Musique des Lumières
Fondé en 2004 dans le cadre des Saisons Musique des Lumières, la formation est rapidement devenue un acteur culturel important du paysage culturel suisse. Depuis sa fondation, Facundo Agudin en assure la direction artistique et musicale.
L’ochestre Musique des Lumières (MdL) mène une approche transversale du répertoire, en se produisant régulièrement sur instruments d’époque et sur instruments modernes. Bien que la période baroque – classique soit au centre de son répertoire, MdL conduit régulièrement des productions lyriques et développe de nombreux projets de création contemporaine. En juin 2011, MdL et Agudin ont été invités par la Fondazione Giorgio Cini, pour créer El laberinto de Julio Viera, lors de l’inauguration du labyrinthe de Randoll Coate, inauguré dans les cloîtres de San Giorgio Maggiore, à Venise, en l’honneur de Jorge Luis Borges. Depuis 2012, MdL mène le projet Nuevo Tango Nuevo en collaboration avec Marcelo Nisinman, Pablo Ortiz, Julio Viera. En coopération avec le Centre Dürrenmatt Neuchâtel, MdL mène le programme “Dürrenmatt 2021”.

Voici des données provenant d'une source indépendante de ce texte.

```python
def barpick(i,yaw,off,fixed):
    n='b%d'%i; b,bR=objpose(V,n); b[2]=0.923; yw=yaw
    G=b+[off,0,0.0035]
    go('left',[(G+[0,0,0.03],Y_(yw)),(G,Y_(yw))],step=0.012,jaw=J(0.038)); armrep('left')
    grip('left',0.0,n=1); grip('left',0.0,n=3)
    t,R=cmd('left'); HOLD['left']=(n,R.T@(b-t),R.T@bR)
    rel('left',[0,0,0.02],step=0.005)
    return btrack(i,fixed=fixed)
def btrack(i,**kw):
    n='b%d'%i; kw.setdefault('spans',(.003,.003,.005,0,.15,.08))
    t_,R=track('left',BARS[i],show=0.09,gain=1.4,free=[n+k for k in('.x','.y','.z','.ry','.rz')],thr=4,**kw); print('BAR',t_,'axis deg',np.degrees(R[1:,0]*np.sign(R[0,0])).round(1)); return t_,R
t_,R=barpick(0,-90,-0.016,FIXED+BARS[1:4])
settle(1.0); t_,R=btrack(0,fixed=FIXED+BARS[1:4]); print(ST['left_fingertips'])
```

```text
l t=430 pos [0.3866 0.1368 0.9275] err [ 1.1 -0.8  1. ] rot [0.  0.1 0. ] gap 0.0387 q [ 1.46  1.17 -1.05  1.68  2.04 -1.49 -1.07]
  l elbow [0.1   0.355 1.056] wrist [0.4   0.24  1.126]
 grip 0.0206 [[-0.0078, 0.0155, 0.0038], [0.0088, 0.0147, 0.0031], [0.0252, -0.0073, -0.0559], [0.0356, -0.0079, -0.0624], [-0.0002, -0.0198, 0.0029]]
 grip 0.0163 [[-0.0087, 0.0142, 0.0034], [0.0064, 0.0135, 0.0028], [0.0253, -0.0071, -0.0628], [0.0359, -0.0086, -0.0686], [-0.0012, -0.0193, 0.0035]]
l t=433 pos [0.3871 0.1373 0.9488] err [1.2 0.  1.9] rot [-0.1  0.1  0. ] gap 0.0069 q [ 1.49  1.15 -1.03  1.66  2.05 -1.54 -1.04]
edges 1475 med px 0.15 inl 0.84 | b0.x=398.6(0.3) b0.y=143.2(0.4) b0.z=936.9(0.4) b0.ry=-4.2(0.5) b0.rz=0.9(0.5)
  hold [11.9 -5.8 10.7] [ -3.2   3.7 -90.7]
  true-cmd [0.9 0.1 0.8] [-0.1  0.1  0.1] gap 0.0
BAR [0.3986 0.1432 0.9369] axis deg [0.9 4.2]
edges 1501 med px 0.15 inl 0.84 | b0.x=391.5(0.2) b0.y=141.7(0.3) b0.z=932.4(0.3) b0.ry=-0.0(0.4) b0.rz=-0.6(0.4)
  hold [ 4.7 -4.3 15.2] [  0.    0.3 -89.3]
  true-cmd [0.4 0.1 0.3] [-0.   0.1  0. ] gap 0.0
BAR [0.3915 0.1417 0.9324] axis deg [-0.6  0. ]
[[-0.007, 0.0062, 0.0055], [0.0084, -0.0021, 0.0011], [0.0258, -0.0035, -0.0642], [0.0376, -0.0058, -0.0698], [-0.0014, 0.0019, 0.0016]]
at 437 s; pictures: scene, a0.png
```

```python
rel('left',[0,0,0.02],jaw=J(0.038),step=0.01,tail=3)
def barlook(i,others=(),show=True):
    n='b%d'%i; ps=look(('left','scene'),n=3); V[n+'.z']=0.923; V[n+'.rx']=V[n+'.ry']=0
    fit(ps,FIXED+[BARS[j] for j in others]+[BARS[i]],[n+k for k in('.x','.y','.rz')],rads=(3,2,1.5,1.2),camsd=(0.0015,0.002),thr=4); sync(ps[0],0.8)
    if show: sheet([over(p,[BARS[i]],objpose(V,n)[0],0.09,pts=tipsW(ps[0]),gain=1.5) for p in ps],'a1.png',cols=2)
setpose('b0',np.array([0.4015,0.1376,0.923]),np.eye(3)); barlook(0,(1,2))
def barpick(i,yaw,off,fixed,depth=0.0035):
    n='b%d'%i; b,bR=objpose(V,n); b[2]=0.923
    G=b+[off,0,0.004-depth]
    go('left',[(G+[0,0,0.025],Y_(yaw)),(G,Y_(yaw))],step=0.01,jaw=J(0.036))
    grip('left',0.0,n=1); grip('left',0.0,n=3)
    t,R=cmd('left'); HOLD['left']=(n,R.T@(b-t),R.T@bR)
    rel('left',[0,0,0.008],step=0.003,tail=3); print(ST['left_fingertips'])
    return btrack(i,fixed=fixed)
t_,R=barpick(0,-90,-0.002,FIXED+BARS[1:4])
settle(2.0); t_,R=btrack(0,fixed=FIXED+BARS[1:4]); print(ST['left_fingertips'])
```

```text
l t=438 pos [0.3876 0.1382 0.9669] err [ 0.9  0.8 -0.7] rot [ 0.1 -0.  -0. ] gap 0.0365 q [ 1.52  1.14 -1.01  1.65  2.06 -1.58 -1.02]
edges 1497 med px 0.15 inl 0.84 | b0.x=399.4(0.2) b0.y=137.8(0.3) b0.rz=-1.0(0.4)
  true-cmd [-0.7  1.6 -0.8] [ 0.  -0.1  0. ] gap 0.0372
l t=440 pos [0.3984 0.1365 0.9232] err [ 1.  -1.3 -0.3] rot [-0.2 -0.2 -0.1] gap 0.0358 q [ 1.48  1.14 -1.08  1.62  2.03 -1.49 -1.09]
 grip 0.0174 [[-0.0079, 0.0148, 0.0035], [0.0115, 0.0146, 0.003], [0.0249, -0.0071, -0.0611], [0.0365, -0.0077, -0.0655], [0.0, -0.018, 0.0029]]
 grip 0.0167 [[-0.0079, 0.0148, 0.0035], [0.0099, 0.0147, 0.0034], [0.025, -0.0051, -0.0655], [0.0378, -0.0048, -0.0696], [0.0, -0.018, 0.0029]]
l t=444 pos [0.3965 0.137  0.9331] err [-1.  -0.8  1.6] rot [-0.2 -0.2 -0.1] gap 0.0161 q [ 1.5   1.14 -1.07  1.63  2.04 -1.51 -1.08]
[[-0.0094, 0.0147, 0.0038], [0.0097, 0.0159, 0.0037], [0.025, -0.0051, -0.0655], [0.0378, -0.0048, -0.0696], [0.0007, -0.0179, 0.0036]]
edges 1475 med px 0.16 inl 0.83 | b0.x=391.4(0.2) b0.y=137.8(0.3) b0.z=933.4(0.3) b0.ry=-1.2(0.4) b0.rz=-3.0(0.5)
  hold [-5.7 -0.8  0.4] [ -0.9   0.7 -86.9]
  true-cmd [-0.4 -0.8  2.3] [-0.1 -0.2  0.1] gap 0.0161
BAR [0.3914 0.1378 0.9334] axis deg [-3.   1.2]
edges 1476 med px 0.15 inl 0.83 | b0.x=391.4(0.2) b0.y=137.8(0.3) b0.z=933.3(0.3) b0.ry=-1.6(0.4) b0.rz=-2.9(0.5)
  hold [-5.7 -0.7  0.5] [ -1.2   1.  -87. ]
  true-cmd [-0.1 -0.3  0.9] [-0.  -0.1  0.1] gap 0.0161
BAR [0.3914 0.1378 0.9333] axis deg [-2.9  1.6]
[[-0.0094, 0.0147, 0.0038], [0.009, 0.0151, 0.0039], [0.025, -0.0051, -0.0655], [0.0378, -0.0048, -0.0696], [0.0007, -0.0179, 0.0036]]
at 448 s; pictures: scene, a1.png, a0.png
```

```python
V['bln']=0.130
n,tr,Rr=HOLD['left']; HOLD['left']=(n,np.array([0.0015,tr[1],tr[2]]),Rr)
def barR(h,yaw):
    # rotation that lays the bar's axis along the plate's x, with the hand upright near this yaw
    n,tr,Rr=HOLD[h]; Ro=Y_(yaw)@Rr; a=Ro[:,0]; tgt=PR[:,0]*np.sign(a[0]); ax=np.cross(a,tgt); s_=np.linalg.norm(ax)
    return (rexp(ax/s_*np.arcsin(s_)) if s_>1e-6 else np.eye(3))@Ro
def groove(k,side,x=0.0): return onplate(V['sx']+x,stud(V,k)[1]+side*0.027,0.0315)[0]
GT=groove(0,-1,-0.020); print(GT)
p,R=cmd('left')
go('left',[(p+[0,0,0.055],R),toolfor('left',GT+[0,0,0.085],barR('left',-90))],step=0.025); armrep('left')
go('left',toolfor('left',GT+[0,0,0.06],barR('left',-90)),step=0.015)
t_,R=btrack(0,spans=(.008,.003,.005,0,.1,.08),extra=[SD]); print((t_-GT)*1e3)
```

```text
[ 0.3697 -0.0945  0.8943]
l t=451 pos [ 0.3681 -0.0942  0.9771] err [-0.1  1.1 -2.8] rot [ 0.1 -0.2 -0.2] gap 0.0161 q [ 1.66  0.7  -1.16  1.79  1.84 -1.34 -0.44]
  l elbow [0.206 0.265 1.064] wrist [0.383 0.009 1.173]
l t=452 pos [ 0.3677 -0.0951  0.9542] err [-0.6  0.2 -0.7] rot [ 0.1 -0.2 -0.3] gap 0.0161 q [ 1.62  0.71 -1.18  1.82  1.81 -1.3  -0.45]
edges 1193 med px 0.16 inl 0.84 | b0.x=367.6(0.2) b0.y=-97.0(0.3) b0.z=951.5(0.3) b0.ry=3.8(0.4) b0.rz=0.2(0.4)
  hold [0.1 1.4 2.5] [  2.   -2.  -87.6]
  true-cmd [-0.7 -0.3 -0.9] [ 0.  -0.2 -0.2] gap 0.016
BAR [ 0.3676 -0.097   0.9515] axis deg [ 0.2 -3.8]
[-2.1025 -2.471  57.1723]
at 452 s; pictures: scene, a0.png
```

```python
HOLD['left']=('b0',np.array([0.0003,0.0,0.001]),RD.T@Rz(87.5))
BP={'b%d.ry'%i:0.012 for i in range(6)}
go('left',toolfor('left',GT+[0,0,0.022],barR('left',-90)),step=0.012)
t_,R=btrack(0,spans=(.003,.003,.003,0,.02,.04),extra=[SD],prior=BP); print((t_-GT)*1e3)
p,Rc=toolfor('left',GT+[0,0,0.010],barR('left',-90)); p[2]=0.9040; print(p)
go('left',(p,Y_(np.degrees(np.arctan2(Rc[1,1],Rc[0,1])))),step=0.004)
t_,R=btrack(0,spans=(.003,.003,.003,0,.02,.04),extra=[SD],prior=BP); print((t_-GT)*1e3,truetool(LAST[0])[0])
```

Depuis 2008, l’orchestre MdL a développé différents projets en collaboration avec le TOBS Théâtre Orchestre Bienne Soleure, Opera Obliqua, Kaserne Basel, Sinfonieorchester Basel, l’Opéra National de Pologne à Poznán, la Ricordi München, Universal Music Group, la RTS 2 Kultur, le Festival Stand’Eté, le Théâtre du Passage Neuchâtel, Lyrica Neuchâtel, le Théâtre de Vevey, le Théâtre de Fribourg, Le Granit scène nationale de Belfort, Orchestra Classica Italiana, Scuola di perfezzionamento musicale di Saluzzo, le Comité des Jeux d’hiver Torino, Centre Dürrenmatt Neuchâtel, ARCAL Paris, Espace Choral et le Basler Gesangverein. MdL enregistre avec la Radio Télévision Suisse pour les labels Oehms Classics, Neos Music et Doron. Depuis 2016, l’orchestre et Agudin sont des artistes du label IBS Classical (Grenade). Cette collaboration a désormais donné deux succès discographiques : « Bach Mirror » (NAXOS of America reportait 135’000 téléchargements trois mois après son lancement) et « Der kaiser von Atlantis » (premier enregistrement mondial de l’édition révisée par Lisandro Abadie, en coopération avec la Paul Sacher Stiftung). En 2020 la nouvelle série discographique Music & Literature s’ouvrira avec l’édition de « Generación Cortázar » (créations de Ortiz, Nisinman, Viera) et « Projet Dürrenmatt » (créations de Sontòn-Caflisch, Pflüger, Pérez-Ramírez et Gesseney-Rappo).
L’Orchestre Musique des Lumières est subventionné par la République et canton du Jura et par la Loterie Romande. Ses différents projets sont soutenus par la Conférence des présidents des organes de répartitions des bénéfices de la Loterie Romande, la commune du Noirmont, la Fondation suisse pour la culture Pro Helvetia, la Charlotte Kerr Dürrenmatt-Stiftung, la Fondation Nestlé pour l’art, la Fondation SUISA ainsi que par de nombreuses autres institutions.
Pour sa saison 20/21, l’orchestre MdL aura comme invités Ramón Vargas, André Gabetta, Marina Viotti, Rubén Amoretti, Lisandro Abadie, Bénédicte Tauran, Dilara Bastar, Nicole Brandolino. MdL et Facundo Agudín ont au programme deux nouvelles productions discographiques avec IBS Classical : « An English Garden » avec Marina Viotti et « Das Lied von der Erde » avec Ramón vargas et Dilara Bastar.